Mexican Shrimp Cocktail Recipe
This recipe for Mexican shrimp cocktail shooters is a guaranteed run away hit of an appetizer.
- 2 Pounds Poached Shrimp peeled. *save some with tails on for garnish
- ½ Large Cucumber finely diced
- ¼ Cup Red Onion finely diced
- ½ Bunch Cilantro
- 1 Mango finely diced
- ¼ Cup Corn Kernels
- 2 Limes zested and squeezed
- 1 Large Avocado diced
- 1 12 oz. Jar Cocktail Sauce
- Dash of Salt
- Finely dice a cucumber. I leave the seeds in and the skin on. I like the deep green color of the skin but if you don’t, go ahead and remove the skin and/or the seeds.
- Finely, I mean, FINELY dice a ¼ cup of red onion. You don’t want to chomp down on big pieces of onion. I used a red onion but if you just have a white or yellow onion, that will work too.

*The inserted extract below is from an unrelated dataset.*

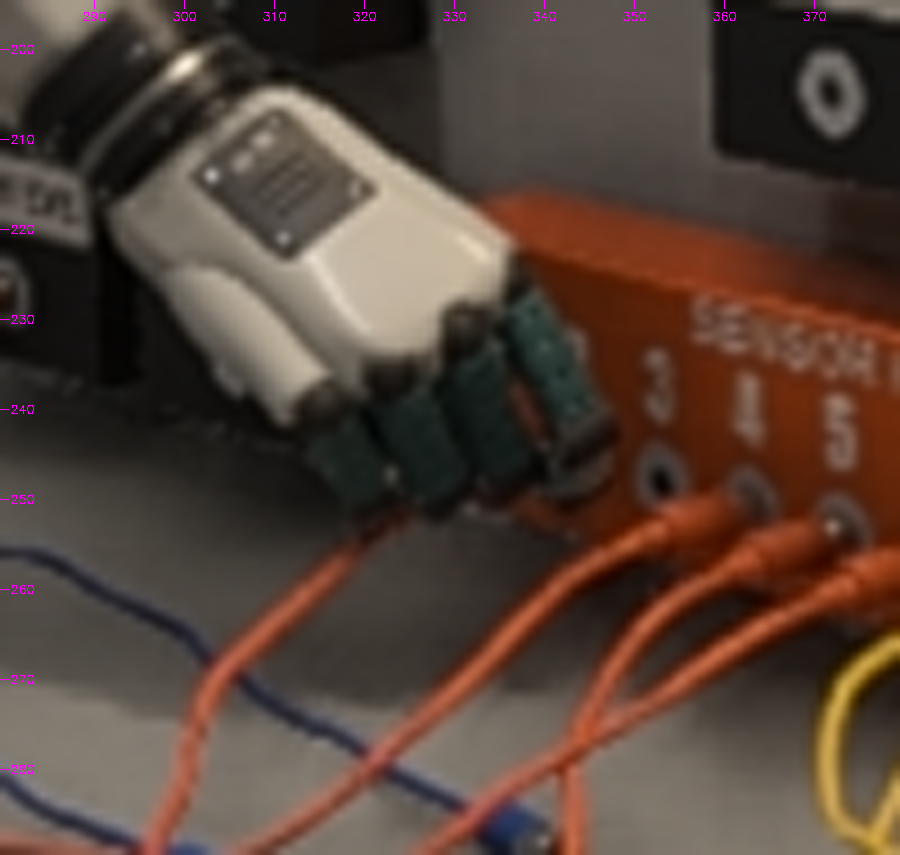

- Chop a half bunch of cilantro. If you love cilantro, add the whole bunch. If you are not a fan, just do a ¼ of a bunch of cilantro. Please don’t leave it out completely. This Mexican shrimp cocktail recipe NEEDS cilantro.

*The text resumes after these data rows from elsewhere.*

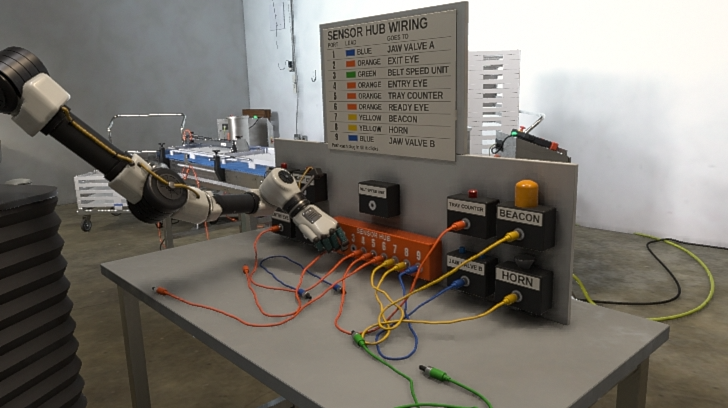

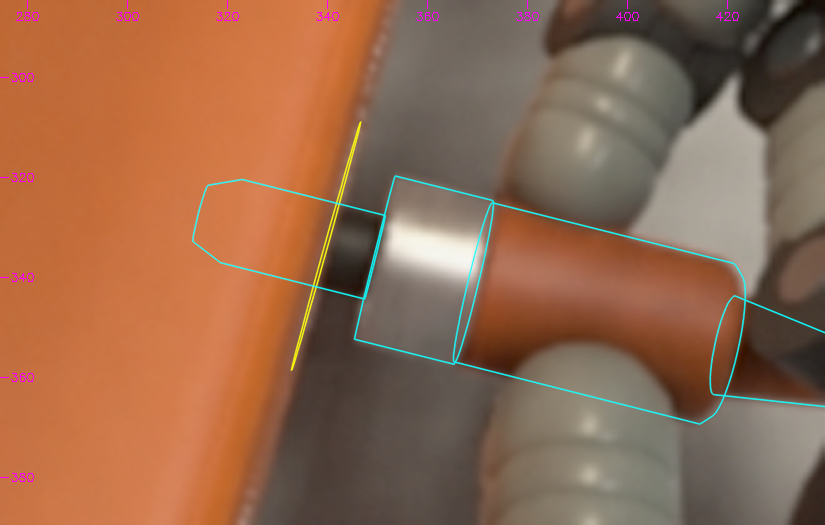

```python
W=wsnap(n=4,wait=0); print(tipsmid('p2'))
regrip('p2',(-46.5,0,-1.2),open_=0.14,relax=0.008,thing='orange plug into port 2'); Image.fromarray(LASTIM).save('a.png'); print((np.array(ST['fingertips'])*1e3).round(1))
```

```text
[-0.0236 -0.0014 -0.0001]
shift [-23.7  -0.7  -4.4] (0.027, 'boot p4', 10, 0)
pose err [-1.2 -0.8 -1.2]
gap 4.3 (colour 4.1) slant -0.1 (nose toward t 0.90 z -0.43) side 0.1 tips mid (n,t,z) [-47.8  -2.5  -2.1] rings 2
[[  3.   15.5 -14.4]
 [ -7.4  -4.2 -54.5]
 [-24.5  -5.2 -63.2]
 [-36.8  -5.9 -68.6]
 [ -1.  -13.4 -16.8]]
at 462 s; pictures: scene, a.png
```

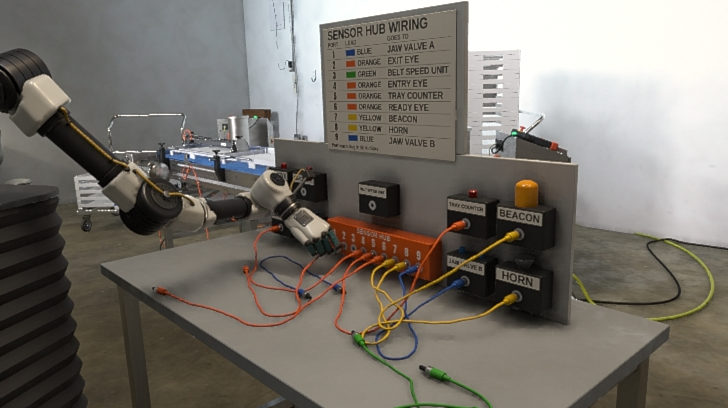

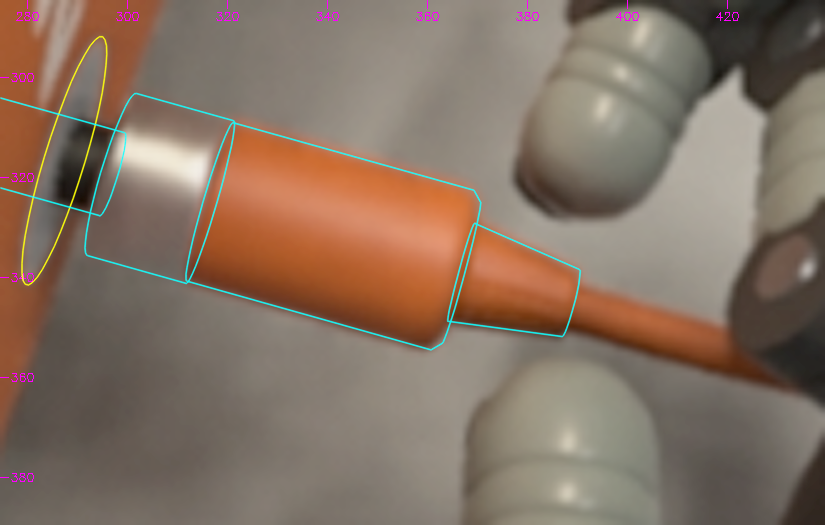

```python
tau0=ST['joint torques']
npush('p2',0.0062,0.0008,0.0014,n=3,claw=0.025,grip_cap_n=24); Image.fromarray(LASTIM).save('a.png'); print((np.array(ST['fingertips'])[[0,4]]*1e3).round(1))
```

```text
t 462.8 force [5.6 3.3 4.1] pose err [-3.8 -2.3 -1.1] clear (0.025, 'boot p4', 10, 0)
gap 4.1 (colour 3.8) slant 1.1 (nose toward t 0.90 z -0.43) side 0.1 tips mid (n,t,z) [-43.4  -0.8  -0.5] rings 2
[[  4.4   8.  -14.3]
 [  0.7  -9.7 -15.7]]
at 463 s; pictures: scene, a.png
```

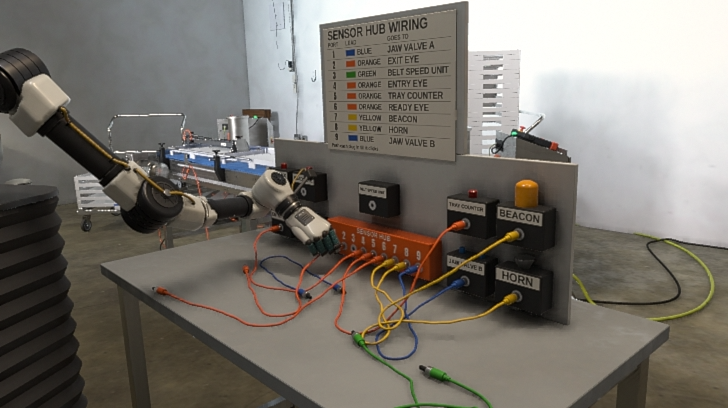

- Finely dice a medium sized ripe mango. Not sure how to peel and dice a mango?
- Zest and juice two limes. I use a microplane zester.
- Add the corn. I use frozen corn kernels and I do not cook them.
- Lastly add 1 large avocado or 2 small avocados, diced.
- Remove the shells of the shrimp and dice the shrimp into bite sized pieces.
- Combine all the ingredients with the cocktail sauce.
- Season with a pinch of salt.
- Add the hot sauce and/or the jalapeno pepper.
- Refrigerate for an hour so the flavors can develop and marry together.